His phone appeared in his hand as if summoned, and the pendant came to life against her skin. But this time, instead of the sharp bursts or overwhelming intensity he'd used at the gala, it was a slow, rhythmic pulse that matched her heartbeat. Intimate. Almost tender.

Her breath hitched, and she felt heat bloom in her cheeks. But she didn't look away from his gaze.

"Is this what you mean?" he asked softly.

"Yes." The admission escaped as barely more than a whisper.

He increased the intensity slightly, watching her face with predatory focus. "And how does it make you feel?"

The question was loaded with implications. He wasn't just asking about the physical sensation—he was asking her to acknowledge what she'd been fighting against for weeks.
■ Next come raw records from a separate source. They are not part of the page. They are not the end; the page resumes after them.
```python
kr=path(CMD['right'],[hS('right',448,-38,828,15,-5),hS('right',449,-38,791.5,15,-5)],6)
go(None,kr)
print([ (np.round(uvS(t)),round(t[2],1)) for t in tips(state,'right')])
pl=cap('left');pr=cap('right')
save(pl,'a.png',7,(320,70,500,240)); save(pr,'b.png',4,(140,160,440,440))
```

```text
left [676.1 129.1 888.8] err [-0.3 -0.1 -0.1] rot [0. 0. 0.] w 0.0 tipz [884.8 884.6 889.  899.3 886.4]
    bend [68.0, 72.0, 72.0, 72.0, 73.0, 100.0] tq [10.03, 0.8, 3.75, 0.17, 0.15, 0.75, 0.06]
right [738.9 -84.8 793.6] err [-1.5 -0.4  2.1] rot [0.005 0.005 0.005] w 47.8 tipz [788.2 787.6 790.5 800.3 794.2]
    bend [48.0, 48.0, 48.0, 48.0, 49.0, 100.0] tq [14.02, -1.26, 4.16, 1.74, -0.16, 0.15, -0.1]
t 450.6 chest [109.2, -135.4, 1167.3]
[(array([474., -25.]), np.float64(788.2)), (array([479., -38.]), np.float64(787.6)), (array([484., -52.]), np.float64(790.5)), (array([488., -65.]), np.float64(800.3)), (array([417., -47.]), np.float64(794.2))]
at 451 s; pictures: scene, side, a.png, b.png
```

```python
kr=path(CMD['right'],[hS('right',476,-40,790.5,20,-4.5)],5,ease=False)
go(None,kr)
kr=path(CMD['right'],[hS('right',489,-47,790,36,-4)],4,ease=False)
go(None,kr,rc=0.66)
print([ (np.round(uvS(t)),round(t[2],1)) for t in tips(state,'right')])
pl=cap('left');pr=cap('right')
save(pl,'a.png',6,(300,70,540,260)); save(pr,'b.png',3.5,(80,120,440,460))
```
"Like I'm losing myself," she said honestly. "And like I'm finding myself at the same time."

Something shifted in his expression—surprise, perhaps even approval. "Good girl."

The praise shouldn't have affected her the way it did. But the warmth that spread through her chest had nothing to do with the pendant and everything to do with the satisfaction in his voice.

Later that afternoon, as they lay tangled together in his bed, Elara found herself studying the play of afternoon light across his scarred back. The brutal marks that told the story of his past had become familiar to her now, each one a piece of the puzzle that was Damian Blackwood.

"Tell me about the worst one," she said quietly, tracing a particularly vicious scar that ran from his shoulder blade to his spine.

He tensed under her touch. "Why?"

"Because I want to understand you. The real you, not just the persona you show the world."

For a long moment, she thought he wouldn't answer. Then, slowly, he began to speak.

"I was fifteen. My father's enemies thought they could use me as leverage." His voice was emotionless, clinical. "They were wrong, but not before they'd made their point."

"How long?" she asked, her fingers gentle against the raised tissue.

"Three days." He turned to face her, his eyes holding memories she couldn't begin to imagine. "That's when I learned that pain is temporary, but weakness is forever."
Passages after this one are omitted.